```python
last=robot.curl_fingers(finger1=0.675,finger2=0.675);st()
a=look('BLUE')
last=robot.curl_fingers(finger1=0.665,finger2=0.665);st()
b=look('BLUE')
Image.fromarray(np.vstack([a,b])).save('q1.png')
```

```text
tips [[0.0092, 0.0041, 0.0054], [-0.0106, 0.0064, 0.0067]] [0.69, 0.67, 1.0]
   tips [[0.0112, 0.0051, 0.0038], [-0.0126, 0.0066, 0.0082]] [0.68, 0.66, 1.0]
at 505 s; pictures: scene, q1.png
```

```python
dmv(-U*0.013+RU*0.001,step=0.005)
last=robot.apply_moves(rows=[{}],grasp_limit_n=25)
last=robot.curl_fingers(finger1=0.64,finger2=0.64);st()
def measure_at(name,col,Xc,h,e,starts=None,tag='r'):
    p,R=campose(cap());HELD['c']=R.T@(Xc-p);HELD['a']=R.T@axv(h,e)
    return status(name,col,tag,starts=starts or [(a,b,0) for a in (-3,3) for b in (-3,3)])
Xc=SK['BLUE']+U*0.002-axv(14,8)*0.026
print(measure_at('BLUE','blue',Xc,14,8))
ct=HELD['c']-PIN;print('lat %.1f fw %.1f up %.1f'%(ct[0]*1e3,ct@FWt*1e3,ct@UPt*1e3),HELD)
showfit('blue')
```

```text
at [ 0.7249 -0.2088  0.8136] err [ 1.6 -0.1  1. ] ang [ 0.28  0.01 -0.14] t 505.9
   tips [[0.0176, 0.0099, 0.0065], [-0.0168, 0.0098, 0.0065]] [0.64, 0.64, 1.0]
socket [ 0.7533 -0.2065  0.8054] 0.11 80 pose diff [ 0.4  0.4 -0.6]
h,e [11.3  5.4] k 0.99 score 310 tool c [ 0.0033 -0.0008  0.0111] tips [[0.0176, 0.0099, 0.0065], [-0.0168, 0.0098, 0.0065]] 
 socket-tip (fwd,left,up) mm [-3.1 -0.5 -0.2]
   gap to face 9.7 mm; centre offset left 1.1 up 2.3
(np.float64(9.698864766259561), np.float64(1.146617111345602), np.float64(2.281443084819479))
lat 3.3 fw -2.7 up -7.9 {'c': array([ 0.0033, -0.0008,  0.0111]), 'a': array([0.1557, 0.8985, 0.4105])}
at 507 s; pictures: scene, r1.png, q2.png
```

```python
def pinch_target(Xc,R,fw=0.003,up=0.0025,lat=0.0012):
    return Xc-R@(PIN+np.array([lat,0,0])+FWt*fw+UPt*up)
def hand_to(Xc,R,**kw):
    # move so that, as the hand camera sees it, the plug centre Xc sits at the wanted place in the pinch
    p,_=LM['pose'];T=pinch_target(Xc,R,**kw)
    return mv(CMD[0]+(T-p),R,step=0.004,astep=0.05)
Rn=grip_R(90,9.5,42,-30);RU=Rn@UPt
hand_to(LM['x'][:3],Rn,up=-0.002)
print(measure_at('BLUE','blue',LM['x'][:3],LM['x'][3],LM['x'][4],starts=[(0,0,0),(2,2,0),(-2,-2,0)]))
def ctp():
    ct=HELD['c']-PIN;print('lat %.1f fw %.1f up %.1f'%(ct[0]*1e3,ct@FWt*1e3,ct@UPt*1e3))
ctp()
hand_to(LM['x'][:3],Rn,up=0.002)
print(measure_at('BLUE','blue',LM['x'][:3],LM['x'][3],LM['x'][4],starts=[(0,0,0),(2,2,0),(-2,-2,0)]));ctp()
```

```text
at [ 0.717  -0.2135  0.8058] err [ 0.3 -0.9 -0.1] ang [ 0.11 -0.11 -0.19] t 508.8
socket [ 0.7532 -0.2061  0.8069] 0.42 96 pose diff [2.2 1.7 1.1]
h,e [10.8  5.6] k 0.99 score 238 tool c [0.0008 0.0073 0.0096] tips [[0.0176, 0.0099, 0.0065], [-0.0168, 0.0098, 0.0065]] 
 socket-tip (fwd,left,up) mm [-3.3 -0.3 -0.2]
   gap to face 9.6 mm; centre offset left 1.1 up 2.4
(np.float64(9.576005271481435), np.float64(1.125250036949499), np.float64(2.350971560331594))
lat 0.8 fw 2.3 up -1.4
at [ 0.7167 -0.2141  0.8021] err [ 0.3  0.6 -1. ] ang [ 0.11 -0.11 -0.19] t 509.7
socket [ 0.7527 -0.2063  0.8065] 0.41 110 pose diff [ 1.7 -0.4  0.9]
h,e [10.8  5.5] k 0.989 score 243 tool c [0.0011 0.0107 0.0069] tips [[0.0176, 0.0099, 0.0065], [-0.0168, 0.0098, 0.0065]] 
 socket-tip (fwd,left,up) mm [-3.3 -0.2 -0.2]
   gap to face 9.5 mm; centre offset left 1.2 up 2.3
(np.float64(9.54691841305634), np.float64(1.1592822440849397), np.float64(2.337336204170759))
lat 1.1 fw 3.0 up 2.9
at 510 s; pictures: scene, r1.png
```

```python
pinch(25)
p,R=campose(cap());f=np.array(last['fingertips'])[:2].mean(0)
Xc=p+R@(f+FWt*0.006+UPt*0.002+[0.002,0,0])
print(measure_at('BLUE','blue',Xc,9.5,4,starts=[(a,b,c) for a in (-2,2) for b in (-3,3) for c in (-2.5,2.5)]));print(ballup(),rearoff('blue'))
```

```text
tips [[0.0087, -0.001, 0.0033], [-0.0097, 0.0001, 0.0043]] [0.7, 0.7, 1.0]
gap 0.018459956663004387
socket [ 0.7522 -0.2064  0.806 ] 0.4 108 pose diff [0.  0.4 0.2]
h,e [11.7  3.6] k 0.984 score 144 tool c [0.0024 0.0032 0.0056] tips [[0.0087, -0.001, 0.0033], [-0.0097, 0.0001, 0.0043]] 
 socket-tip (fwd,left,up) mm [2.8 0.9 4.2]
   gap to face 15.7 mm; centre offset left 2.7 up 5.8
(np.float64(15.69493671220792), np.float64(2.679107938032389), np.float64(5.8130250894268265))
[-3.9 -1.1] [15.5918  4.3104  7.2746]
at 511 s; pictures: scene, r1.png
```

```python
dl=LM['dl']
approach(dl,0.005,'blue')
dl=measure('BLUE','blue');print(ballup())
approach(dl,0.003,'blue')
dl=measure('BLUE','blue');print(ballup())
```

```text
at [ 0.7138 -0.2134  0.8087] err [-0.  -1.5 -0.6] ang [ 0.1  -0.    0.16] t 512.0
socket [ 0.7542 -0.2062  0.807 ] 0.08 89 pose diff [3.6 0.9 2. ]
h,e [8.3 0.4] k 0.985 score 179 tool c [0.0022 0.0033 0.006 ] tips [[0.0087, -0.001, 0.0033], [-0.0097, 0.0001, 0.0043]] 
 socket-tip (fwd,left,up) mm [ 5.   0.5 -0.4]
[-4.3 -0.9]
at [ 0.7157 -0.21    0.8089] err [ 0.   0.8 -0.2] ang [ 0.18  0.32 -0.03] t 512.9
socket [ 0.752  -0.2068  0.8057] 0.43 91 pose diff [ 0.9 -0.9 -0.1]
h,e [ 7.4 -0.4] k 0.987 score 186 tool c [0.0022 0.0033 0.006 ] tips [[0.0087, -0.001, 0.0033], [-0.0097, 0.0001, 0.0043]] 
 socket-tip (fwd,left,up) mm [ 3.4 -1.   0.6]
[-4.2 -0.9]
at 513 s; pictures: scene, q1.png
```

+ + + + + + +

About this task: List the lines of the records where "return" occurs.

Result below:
    return status(name,col,tag,starts=starts or [(a,b,0) for a in (-3,3) for b in (-3,3)])
    return Xc-R@(PIN+np.array([lat,0,0])+FWt*fw+UPt*up)
    return mv(CMD[0]+(T-p),R,step=0.004,astep=0.05)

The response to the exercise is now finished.